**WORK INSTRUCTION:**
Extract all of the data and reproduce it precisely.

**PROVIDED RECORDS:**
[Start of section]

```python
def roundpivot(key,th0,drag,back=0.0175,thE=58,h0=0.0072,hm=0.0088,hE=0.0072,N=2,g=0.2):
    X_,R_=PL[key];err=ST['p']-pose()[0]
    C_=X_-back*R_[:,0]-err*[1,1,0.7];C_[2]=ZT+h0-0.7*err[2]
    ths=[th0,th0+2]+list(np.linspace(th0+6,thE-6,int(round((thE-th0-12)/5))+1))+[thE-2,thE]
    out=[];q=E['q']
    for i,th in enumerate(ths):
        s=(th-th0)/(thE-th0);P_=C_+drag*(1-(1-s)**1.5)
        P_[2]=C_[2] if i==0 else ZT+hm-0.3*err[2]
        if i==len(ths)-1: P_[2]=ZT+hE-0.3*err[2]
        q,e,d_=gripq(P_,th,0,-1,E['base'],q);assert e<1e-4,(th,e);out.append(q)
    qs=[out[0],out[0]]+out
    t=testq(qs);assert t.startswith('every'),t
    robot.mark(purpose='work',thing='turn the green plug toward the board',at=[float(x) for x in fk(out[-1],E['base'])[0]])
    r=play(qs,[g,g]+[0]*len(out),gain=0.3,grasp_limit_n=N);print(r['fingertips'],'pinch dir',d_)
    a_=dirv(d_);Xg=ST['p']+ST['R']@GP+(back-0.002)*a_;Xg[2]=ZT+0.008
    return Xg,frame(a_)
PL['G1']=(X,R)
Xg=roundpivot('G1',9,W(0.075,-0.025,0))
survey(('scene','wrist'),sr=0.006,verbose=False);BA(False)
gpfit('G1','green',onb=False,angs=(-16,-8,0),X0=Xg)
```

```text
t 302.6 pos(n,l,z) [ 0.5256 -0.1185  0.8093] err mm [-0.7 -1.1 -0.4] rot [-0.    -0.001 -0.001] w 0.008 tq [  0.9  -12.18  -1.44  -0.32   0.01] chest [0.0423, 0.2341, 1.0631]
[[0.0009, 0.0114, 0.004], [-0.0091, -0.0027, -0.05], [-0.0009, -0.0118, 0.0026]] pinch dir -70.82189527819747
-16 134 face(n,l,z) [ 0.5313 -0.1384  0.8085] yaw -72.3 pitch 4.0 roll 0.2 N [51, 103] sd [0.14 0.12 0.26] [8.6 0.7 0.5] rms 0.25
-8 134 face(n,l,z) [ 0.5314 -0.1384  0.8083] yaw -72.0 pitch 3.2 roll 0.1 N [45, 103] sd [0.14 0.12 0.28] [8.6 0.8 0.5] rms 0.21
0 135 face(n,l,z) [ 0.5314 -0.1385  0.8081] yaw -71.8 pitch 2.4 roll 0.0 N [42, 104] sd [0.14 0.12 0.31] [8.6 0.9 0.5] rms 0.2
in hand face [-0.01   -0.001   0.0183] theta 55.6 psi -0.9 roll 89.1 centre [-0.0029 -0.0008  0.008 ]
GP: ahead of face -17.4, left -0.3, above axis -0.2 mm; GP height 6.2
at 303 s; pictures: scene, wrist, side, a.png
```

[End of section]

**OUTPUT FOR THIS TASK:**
```python
def roundpivot(key,th0,drag,back=0.0175,thE=58,h0=0.0072,hm=0.0088,hE=0.0072,N=2,g=0.2):
    X_,R_=PL[key];err=ST['p']-pose()[0]
    C_=X_-back*R_[:,0]-err*[1,1,0.7];C_[2]=ZT+h0-0.7*err[2]
    ths=[th0,th0+2]+list(np.linspace(th0+6,thE-6,int(round((thE-th0-12)/5))+1))+[thE-2,thE]
    out=[];q=E['q']
    for i,th in enumerate(ths):
        s=(th-th0)/(thE-th0);P_=C_+drag*(1-(1-s)**1.5)
        P_[2]=C_[2] if i==0 else ZT+hm-0.3*err[2]
        if i==len(ths)-1: P_[2]=ZT+hE-0.3*err[2]
        q,e,d_=gripq(P_,th,0,-1,E['base'],q);assert e<1e-4,(th,e);out.append(q)
    qs=[out[0],out[0]]+out
    t=testq(qs);assert t.startswith('every'),t
    robot.mark(purpose='work',thing='turn the green plug toward the board',at=[float(x) for x in fk(out[-1],E['base'])[0]])
    r=play(qs,[g,g]+[0]*len(out),gain=0.3,grasp_limit_n=N);print(r['fingertips'],'pinch dir',d_)
    a_=dirv(d_);Xg=ST['p']+ST['R']@GP+(back-0.002)*a_;Xg[2]=ZT+0.008
    return Xg,frame(a_)
PL['G1']=(X,R)
Xg=roundpivot('G1',9,W(0.075,-0.025,0))
survey(('scene','wrist'),sr=0.006,verbose=False);BA(False)
gpfit('G1','green',onb=False,angs=(-16,-8,0),X0=Xg)
```

```text
t 302.6 pos(n,l,z) [ 0.5256 -0.1185  0.8093] err mm [-0.7 -1.1 -0.4] rot [-0.    -0.001 -0.001] w 0.008 tq [  0.9  -12.18  -1.44  -0.32   0.01] chest [0.0423, 0.2341, 1.0631]
[[0.0009, 0.0114, 0.004], [-0.0091, -0.0027, -0.05], [-0.0009, -0.0118, 0.0026]] pinch dir -70.82189527819747
-16 134 face(n,l,z) [ 0.5313 -0.1384  0.8085] yaw -72.3 pitch 4.0 roll 0.2 N [51, 103] sd [0.14 0.12 0.26] [8.6 0.7 0.5] rms 0.25
-8 134 face(n,l,z) [ 0.5314 -0.1384  0.8083] yaw -72.0 pitch 3.2 roll 0.1 N [45, 103] sd [0.14 0.12 0.28] [8.6 0.8 0.5] rms 0.21
0 135 face(n,l,z) [ 0.5314 -0.1385  0.8081] yaw -71.8 pitch 2.4 roll 0.0 N [42, 104] sd [0.14 0.12 0.31] [8.6 0.9 0.5] rms 0.2
in hand face [-0.01   -0.001   0.0183] theta 55.6 psi -0.9 roll 89.1 centre [-0.0029 -0.0008  0.008 ]
GP: ahead of face -17.4, left -0.3, above axis -0.2 mm; GP height 6.2
at 303 s; pictures: scene, wrist, side, a.png
```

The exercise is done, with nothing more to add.